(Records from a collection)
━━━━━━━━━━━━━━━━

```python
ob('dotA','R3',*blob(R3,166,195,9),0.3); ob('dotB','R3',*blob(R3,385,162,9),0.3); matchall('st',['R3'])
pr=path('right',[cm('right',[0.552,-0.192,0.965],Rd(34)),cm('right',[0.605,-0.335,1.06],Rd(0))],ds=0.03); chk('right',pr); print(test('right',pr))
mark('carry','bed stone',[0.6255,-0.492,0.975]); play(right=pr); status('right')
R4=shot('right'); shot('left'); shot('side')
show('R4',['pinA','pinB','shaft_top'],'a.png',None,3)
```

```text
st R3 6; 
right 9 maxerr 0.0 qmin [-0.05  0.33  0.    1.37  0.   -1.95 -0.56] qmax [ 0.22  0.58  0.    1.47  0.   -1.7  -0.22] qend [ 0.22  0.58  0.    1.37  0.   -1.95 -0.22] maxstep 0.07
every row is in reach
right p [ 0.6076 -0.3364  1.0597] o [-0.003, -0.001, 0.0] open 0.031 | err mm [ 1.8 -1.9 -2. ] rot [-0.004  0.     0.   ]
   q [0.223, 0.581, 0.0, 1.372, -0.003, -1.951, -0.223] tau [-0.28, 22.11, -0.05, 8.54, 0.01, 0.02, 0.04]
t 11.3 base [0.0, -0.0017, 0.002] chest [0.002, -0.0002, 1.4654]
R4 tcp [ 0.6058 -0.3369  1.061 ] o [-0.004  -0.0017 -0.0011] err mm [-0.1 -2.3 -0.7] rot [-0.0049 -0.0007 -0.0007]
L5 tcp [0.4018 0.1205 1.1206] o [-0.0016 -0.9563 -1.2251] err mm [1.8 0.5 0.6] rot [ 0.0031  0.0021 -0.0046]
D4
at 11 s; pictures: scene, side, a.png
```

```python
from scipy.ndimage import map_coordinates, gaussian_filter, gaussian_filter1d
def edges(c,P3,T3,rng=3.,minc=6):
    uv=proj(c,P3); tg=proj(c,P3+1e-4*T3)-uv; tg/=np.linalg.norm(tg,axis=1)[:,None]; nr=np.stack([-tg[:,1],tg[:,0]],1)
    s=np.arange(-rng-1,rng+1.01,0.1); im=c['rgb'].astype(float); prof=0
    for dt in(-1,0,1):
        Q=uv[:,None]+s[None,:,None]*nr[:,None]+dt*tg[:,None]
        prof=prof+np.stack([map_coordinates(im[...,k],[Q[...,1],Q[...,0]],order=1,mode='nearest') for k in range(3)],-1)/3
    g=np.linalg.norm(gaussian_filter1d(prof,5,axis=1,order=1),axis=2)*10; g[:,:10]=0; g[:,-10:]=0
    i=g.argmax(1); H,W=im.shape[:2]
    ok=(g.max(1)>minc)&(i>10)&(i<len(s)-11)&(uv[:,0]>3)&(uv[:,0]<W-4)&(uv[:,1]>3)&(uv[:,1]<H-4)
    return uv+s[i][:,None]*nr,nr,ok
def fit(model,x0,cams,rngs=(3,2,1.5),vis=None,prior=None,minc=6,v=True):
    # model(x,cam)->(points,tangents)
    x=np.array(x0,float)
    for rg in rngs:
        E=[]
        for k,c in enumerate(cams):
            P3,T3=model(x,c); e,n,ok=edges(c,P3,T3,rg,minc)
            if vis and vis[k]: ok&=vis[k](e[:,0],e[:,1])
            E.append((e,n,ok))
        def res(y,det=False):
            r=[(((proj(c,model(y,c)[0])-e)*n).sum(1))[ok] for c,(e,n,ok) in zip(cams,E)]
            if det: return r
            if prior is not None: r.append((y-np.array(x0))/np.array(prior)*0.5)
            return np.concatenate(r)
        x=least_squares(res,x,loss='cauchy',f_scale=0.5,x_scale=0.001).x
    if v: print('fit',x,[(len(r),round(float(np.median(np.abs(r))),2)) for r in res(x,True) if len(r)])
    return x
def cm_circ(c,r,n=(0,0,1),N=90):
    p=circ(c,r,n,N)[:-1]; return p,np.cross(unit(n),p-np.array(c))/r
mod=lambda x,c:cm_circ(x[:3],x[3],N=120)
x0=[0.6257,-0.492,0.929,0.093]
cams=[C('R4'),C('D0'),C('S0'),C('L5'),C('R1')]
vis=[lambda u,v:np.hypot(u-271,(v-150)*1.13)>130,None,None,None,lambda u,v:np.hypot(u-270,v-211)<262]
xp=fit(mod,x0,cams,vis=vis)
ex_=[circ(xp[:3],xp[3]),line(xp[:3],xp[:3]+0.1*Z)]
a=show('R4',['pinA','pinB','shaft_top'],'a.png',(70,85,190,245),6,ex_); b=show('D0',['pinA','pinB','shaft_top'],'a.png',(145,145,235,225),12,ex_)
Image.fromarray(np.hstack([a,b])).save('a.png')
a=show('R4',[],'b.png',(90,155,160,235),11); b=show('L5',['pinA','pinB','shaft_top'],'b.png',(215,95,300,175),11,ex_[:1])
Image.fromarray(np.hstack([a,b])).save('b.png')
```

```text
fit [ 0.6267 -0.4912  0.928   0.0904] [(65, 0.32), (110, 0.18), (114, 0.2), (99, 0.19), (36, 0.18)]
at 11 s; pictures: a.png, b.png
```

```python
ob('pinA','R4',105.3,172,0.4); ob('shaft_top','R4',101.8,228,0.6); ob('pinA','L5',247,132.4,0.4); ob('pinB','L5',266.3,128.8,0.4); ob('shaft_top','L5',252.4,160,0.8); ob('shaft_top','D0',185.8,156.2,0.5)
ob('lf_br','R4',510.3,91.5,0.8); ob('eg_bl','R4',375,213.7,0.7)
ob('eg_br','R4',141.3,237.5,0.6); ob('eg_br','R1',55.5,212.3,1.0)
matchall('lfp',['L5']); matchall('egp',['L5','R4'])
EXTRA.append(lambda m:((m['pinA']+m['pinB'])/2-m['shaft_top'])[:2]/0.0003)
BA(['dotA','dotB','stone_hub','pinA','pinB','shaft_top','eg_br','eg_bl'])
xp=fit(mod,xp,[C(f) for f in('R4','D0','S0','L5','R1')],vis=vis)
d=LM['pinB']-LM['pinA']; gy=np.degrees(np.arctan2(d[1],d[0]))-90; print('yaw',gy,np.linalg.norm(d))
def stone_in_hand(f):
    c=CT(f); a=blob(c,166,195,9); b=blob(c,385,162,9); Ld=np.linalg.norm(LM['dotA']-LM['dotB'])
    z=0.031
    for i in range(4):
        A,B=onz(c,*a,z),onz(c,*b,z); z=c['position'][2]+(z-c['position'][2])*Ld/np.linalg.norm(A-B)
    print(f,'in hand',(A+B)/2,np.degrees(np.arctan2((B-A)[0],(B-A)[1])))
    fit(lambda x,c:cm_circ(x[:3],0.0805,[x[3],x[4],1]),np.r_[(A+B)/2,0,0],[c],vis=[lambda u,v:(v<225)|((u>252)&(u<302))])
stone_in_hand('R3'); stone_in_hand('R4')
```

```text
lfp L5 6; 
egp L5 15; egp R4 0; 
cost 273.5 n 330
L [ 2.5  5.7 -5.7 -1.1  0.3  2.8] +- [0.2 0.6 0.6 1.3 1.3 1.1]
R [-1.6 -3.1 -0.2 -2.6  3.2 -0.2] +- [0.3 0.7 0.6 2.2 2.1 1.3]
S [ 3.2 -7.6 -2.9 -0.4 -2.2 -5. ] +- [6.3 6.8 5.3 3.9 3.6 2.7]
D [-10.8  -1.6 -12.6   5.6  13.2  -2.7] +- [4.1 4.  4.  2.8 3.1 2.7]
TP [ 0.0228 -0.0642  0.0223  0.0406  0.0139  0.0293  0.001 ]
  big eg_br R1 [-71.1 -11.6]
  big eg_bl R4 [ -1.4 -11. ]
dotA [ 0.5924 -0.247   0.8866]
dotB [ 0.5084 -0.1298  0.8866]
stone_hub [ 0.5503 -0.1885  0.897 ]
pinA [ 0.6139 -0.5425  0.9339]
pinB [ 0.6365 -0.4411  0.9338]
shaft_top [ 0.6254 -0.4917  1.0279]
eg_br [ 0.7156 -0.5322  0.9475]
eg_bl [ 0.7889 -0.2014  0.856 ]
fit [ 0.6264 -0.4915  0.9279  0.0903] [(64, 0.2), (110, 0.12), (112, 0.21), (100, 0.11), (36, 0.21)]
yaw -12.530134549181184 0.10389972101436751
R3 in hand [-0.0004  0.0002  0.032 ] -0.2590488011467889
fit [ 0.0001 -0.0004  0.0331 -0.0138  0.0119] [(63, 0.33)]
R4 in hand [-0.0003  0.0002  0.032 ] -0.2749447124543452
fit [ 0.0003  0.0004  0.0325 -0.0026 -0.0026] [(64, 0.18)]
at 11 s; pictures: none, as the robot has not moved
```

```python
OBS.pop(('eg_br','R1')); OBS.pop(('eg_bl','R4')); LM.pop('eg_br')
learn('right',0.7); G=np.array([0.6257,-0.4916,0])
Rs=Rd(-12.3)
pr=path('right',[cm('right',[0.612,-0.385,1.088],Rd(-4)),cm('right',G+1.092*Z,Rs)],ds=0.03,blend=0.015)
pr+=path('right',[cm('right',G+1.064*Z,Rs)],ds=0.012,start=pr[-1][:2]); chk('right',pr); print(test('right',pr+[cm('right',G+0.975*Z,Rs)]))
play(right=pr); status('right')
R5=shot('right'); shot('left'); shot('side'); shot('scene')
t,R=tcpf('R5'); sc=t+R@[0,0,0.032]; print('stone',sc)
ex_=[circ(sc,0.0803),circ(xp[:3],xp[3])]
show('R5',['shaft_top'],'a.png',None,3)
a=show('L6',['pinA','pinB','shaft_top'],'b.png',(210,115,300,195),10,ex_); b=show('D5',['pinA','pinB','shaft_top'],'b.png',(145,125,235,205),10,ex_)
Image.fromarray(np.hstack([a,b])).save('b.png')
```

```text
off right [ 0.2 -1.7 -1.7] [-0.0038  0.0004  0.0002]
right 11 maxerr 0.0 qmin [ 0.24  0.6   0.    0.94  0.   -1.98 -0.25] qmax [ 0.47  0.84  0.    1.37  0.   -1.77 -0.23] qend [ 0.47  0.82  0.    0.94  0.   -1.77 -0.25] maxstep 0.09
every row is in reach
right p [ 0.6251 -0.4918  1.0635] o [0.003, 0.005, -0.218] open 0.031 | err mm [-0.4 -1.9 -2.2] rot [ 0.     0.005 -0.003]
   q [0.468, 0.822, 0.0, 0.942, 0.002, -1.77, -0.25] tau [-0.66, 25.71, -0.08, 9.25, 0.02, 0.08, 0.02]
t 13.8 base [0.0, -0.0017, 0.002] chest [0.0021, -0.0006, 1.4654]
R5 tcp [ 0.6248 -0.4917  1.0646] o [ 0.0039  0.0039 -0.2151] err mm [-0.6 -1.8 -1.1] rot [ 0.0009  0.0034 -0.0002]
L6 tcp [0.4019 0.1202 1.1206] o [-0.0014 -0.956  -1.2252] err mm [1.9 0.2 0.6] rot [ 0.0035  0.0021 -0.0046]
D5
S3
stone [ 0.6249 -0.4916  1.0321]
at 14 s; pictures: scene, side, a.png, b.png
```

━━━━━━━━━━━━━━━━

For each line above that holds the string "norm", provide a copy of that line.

    uv=proj(c,P3); tg=proj(c,P3+1e-4*T3)-uv; tg/=np.linalg.norm(tg,axis=1)[:,None]; nr=np.stack([-tg[:,1],tg[:,0]],1)
    g=np.linalg.norm(gaussian_filter1d(prof,5,axis=1,order=1),axis=2)*10; g[:,:10]=0; g[:,-10:]=0
d=LM['pinB']-LM['pinA']; gy=np.degrees(np.arctan2(d[1],d[0]))-90; print('yaw',gy,np.linalg.norm(d))
    c=CT(f); a=blob(c,166,195,9); b=blob(c,385,162,9); Ld=np.linalg.norm(LM['dotA']-LM['dotB'])
        A,B=onz(c,*a,z),onz(c,*b,z); z=c['position'][2]+(z-c['position'][2])*Ld/np.linalg.norm(A-B)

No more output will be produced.